The cash market saw mixed pricing for the third straight day Friday. Call it a tie.

Following the dominance of softness Wednesday and firmness Thursday, small increases and decreases were fairly evenly divided Friday. Most of the market was close to flat as few points strayed from unchanged (no matter which direction) by more than a dime. Outside of Westcoast Station 2’s loss of more than C35 cents, the next largest declines were around 15 cents. Gains ran as high as about a dime.

It appeared that weekend heating load and support from the previous day’s screen rise of 12.4 cents were balanced pretty well against the use of storage supplanting purchases of new production and the industrial demand slump that typically accompanies a weekend trading period, one source said.

Little change in weather patterns was due over the weekend. The West would remain stormy for the most part with heavy snowfalls, particularly in the mountainous elevations. The Northeast and Midwest were expected to stay frigid with overnight lows below freezing. A respite from the cold is likely by the middle of this week in the Midwest, according to The Weather Channel (TWC), but the Northeast will continue to feel the cold snap through the end of the week and possibly beyond.

The primary new weather development was a weekend cooling trend in the heretofore mild South, TWC said. The only parts of the region that would remain warm would be South Texas, coastal sections of Gulf Coast states and the Florida peninsula, it added.

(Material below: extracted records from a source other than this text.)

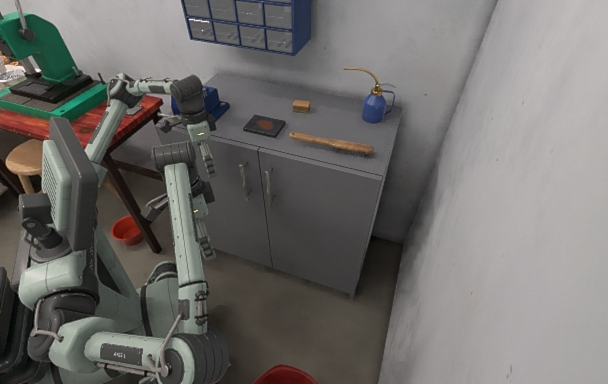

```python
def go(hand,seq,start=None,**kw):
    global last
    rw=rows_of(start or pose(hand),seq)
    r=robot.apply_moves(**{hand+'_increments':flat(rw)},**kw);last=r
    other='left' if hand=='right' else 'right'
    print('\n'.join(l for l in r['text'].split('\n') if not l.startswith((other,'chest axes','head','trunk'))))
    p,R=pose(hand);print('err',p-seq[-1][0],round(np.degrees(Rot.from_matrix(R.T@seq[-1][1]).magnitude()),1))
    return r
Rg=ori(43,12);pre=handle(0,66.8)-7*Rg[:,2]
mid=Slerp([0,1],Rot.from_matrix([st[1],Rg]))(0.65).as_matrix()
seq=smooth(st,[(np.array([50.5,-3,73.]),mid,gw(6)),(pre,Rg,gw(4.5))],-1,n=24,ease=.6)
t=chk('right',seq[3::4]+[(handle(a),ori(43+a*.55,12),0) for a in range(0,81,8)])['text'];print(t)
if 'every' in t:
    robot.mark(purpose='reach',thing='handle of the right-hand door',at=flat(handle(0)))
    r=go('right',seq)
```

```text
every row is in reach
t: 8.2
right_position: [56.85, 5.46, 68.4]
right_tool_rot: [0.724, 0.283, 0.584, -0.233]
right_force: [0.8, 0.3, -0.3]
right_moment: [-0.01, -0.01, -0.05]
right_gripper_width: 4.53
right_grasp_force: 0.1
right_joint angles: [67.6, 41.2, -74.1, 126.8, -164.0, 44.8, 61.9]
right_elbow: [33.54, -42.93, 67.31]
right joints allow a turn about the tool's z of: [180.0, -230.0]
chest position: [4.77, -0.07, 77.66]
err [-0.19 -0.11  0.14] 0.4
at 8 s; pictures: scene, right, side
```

A much-needed addition to Gulf Coast processing capacity had been expected Thursday as the Amerada Hess-operated Sea Robin Processing Plant was scheduled to begin ramping up operations that had been shut down since the passage of Hurricane Rita last September. However, Sea Robin Pipeline said early Friday afternoon the plant “has postponed the processing operations begin time.” A pipeline spokesman confirmed that the plant remained nonoperational Friday. Attempts to contact Hess about the delay in resumption of processing were unsuccessful.

The scheduled start Saturday of Westcoast capacity constraints by the White Rock Project (see Transportation Notes) had negative price implications upstream and positive ones downstream. Westcoast Station 2 recorded Friday’s biggest loss by far, while Sumas had the only significant gain of about a dime in the Rockies/Pacific Northwest/San Juan Basin market.

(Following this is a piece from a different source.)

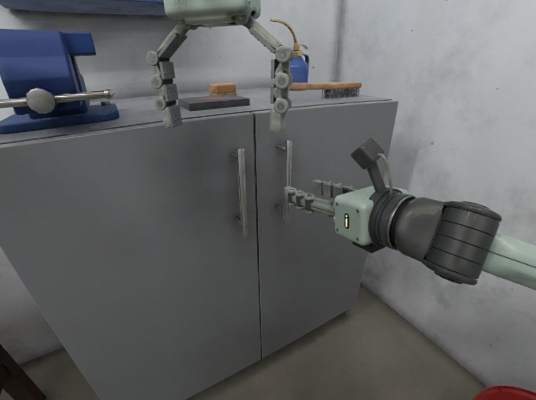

In his Friday advisory, Citigroup analyst Kyle Cooper noted that after being “whipsawed” with his storage report estimations in the previous two weeks, he found it refreshing that the most recent report was only 1 Bcf off his projected midpoint. Various models could be used to construe last Thursday’s report as either slightly bullish or bearish, he said. “However, when inventories are considered, with current levels over 450 Bcf higher than last year, the supply/demand balance must tighten up significantly to alleviate a looming storage crisis. If the temperature-adjusted supply/demand balance is roughly equal to last year, then a repeat of last year’s very bullish weather patterns would result in nearly the same injection. Over 2 Tcf of gas was injected last year. There is not room to inject 2 Tcf into storage this year. Something must change; supply must be reduced or demand increased.”

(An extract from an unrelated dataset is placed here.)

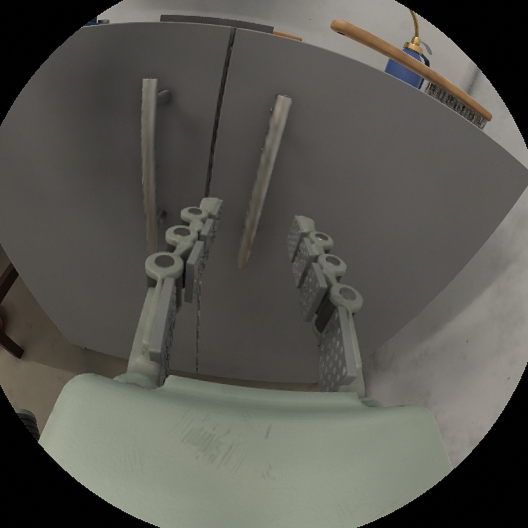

A Gulf Coast producer interpreted the screen’s 21.4-cent drop Friday as mainly compensating for Thursday’s gain, saying it made no sense for April futures to move higher after what she considered a bearish storage report Thursday morning. “It had better be a hot summer,” or the year-on-year storage surplus will crush prices then, she said.

The producer reported being told recently by a customer that the nearly concluded mild winter was much like one in the early 1990s. His central U.S. metropolitan area consumed about 1.5 Bcf less gas during the 2005-06 winter than in the previous warm winter, the customer said, even though both seasons had a similar number of heating degree days. He attributed it to a lot more energy efficiency measures in use by industry now “and people being much more cognizant of their thermostat settings.”

It seems like the industry is reaching the saturation point with new pipeline projects, the producer continued. Her major complaint was that “everything’s going west to east; I haven’t seen anything going north.”

Although some may consider winter a closed book by now, Weather 2000 expects March to conclude about as wintry as the month ever gets — and that can be pretty wintry, going by past history. Remaining stores of Canadian polar air will be delivered into the continental U.S. over the next four weeks, the consulting firm said. “And where the air masses clash, the results will vary by latitude: Severe thunderstorms to the South, hefty snows to the North. Strong sustained winds supporting wildfires to the South and enhancing windchills to the North.”

Weather 2000 said people should remember that prior to this February’s blizzard, the second and fifth largest snowstorms in New York City history (dating back to 1869) occurred in March, and the month also produced the greatest blizzard of all time in the eastern U.S. “With prevailing and anticipated blocked-flow patterns, and some computer models having a tendency to ‘prematurely push storms offshore,’ our research concludes that the Mid-Atlantic/Northeast states could be ‘surprised’ and faced with a significant winter snowstorm(s) prior to April 1.”